20151230-IR-045150439NRA Letter of Findings Number: 04-20130680 Use Tax For Tax Years 2010 - 2012  

  • DEPARTMENT OF STATE REVENUE
    04-20130680.LOF

    Letter of Findings Number: 04-20130680
    Use Tax
    For Tax Years 2010 - 2012


    NOTICE: IC § 6-8.1-3-3.5 and IC § 4-22-7-7 require the publication of this document in the Indiana Register. This document provides the general public with information about the Department's official position concerning a specific set of facts and issues. This document is effective as of its date of publication and remains in effect until the date it is superseded or deleted by the publication of another document in the Indiana Register. The "Holding" section of this document is provided for the convenience of the reader and is not part of the analysis contained in this Letter of Findings.

    HOLDING

    The definition of "delivery charges" included postage charges and was therefore taxable for the years at issue in an audit. Property acquired by a tanning salon was not for incorporation as a material part of other tangible personal property and was thus taxable.

    ISSUE

    I. Use Tax–Miscellaneous Issues.

    Authority: IC § 6-8.1-5-1; IC § 6-2.5-1-5; IC § 6-8.1-5-4; IC § 6-2.5-3-2; Dept. of State Revenue v. Caterpillar, Inc., 15 N.E.3d 579 (Ind. 2014); Indiana Dept. of State Revenue v. Rent-A-Center East, Inc., 963 N.E.2d 463 (Ind. 2012); Lafayette Square Amoco, Inc. v. Indiana Dept. of State Revenue, 867 N.E.2d 289 (Ind. Tax Ct. 2007); Wendt LLP v. Indiana Dept. of State Revenue, 977 N.E.2d 480 (Ind.

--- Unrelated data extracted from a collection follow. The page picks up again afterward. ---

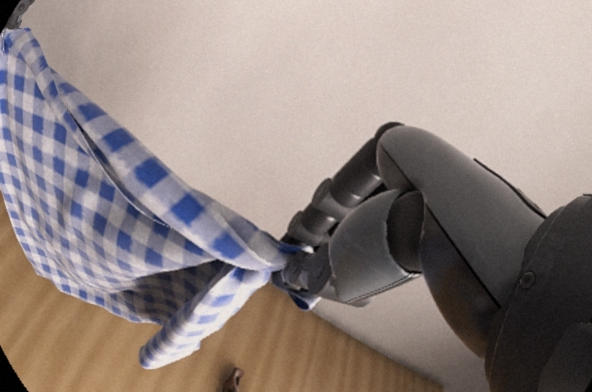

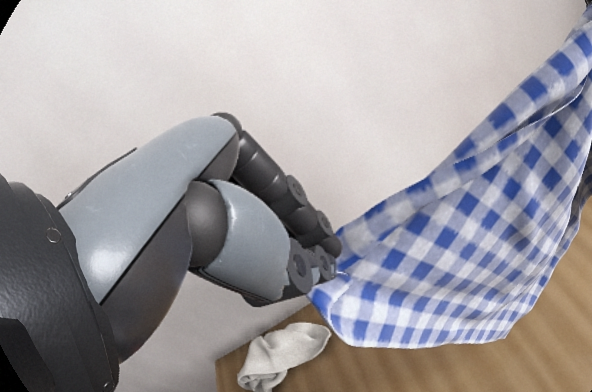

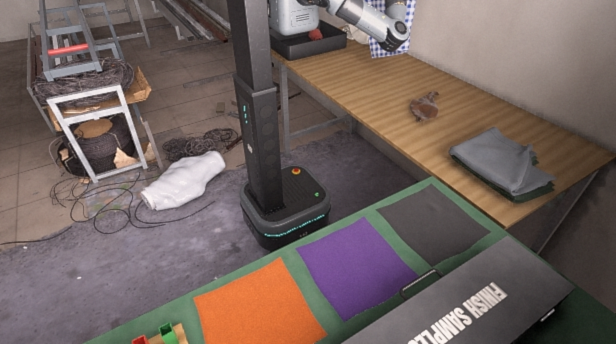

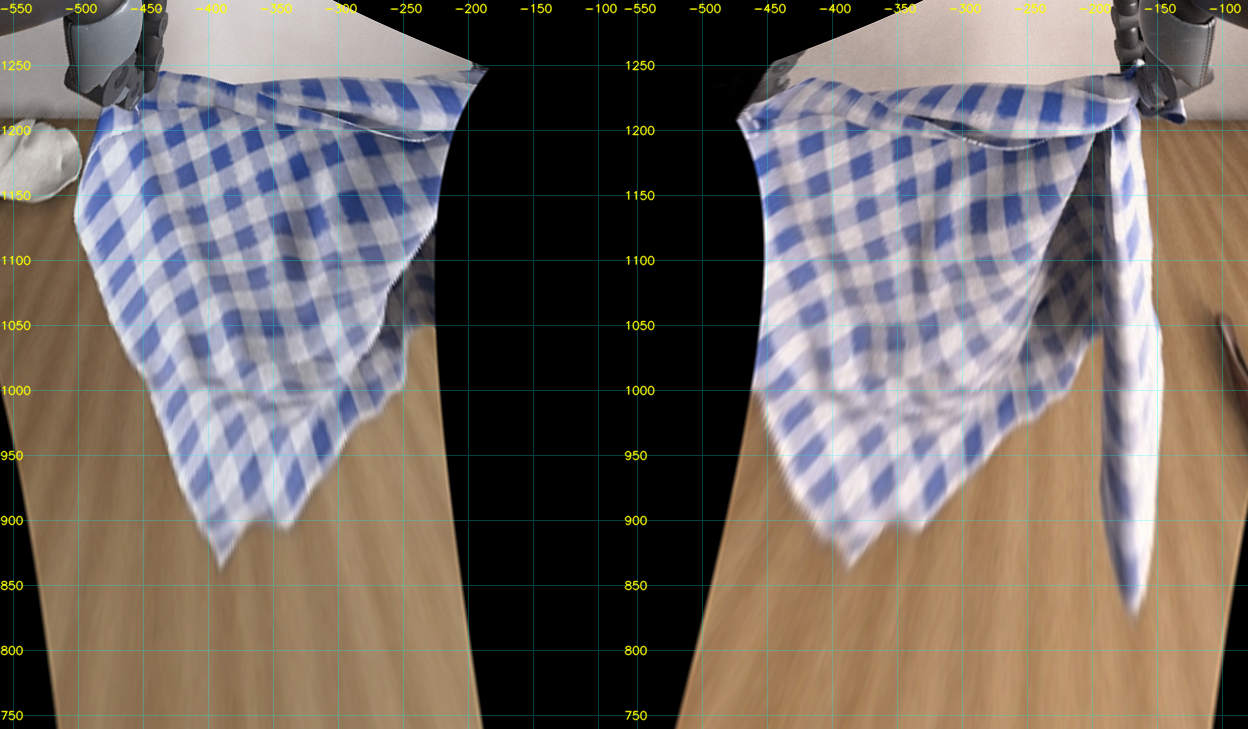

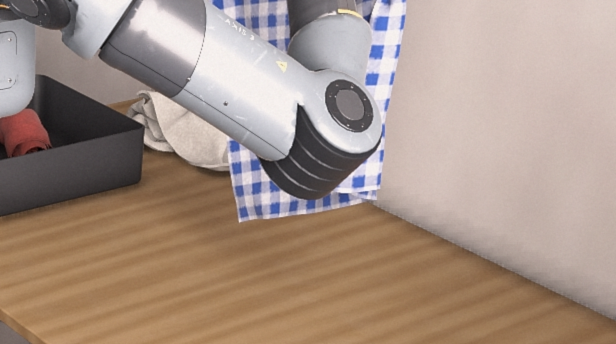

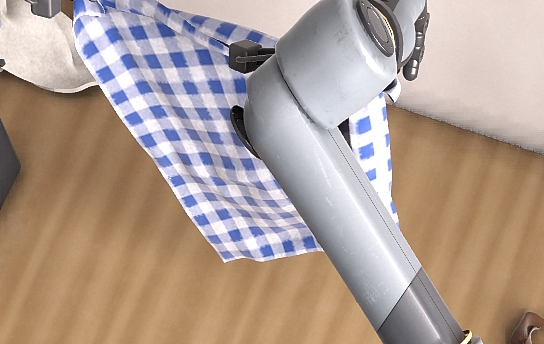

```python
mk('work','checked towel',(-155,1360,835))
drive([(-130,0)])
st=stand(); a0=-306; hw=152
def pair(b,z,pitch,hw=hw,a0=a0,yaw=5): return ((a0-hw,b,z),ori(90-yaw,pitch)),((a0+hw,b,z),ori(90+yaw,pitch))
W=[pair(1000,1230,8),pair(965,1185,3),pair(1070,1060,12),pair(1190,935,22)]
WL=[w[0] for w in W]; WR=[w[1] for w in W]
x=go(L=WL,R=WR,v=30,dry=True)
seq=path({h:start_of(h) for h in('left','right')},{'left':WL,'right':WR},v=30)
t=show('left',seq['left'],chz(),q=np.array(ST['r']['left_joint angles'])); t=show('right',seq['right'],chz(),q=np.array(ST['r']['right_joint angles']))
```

Tax Ct. 2012); 45 IAC 2.2-3-4; Commissioner's Directive 23 (April 2004).

    Taxpayer protests the proposed assessment of sales/use tax.

    STATEMENT OF FACTS

    Taxpayer operates tanning salons in Indiana. The Indiana Department of Revenue ("Department") conducted a sales and use tax audit. As a result of that audit, Taxpayer filed a protest with the Department. An administrative hearing was held, and this Letter of Findings ("LOF") results. More facts will be provided below as needed.

    I. Use Tax– Miscellaneous Issues.

    DISCUSSION

    As a threshold issue, it is the Taxpayer's responsibility to establish that the existing tax assessment is incorrect. As stated in IC § 6-8.1-5-1(c), "The notice of proposed assessment is prima facie evidence that the department's claim for the unpaid tax is valid. The burden of proving that the proposed assessment is wrong rests with the person against whom the proposed assessment is made." Indiana Dept. of State Revenue v. Rent-A-Center East, Inc., 963 N.E.2d 463, 466 (Ind. 2012); Lafayette Square Amoco, Inc. v. Indiana Dept. of State Revenue, 867 N.E.2d 289, 292 (Ind. Tax Ct. 2007). Consequently, a taxpayer is required to provide documentation explaining and supporting his or her challenge that the Department's position is wrong. Further, "[W]hen [courts] examine a statute that an agency is 'charged with enforcing. . .[courts] defer to the agency's reasonable interpretation of [the] statute even over an equally reasonable interpretation by another party.'" Dept. of State Revenue v. Caterpillar, Inc., 15 N.E.3d 579, 583 (Ind. 2014). Thus, all interpretations of Indiana tax law contained within this decision, as well as the preceding audit, shall be entitled to deference.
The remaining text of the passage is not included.